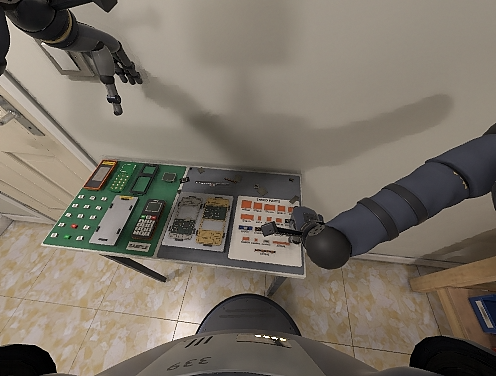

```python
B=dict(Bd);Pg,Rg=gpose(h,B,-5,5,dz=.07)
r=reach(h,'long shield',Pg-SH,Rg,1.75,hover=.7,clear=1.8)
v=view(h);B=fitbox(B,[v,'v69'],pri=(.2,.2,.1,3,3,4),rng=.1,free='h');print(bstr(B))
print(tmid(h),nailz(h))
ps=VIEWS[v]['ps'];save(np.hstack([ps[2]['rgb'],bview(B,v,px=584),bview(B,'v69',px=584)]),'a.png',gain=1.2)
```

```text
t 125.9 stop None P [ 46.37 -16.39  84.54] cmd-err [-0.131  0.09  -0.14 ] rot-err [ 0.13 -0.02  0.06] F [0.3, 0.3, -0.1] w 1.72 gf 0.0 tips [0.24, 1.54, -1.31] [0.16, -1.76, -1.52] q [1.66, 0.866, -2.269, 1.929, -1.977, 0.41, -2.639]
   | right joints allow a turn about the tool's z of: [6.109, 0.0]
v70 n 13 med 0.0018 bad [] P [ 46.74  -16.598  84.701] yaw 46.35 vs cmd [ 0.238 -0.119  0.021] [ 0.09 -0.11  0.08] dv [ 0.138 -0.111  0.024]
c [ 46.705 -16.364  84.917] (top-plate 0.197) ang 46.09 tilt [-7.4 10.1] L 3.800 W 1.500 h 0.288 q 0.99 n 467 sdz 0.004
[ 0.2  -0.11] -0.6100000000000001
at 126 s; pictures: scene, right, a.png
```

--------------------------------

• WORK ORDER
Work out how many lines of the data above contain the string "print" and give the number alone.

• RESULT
2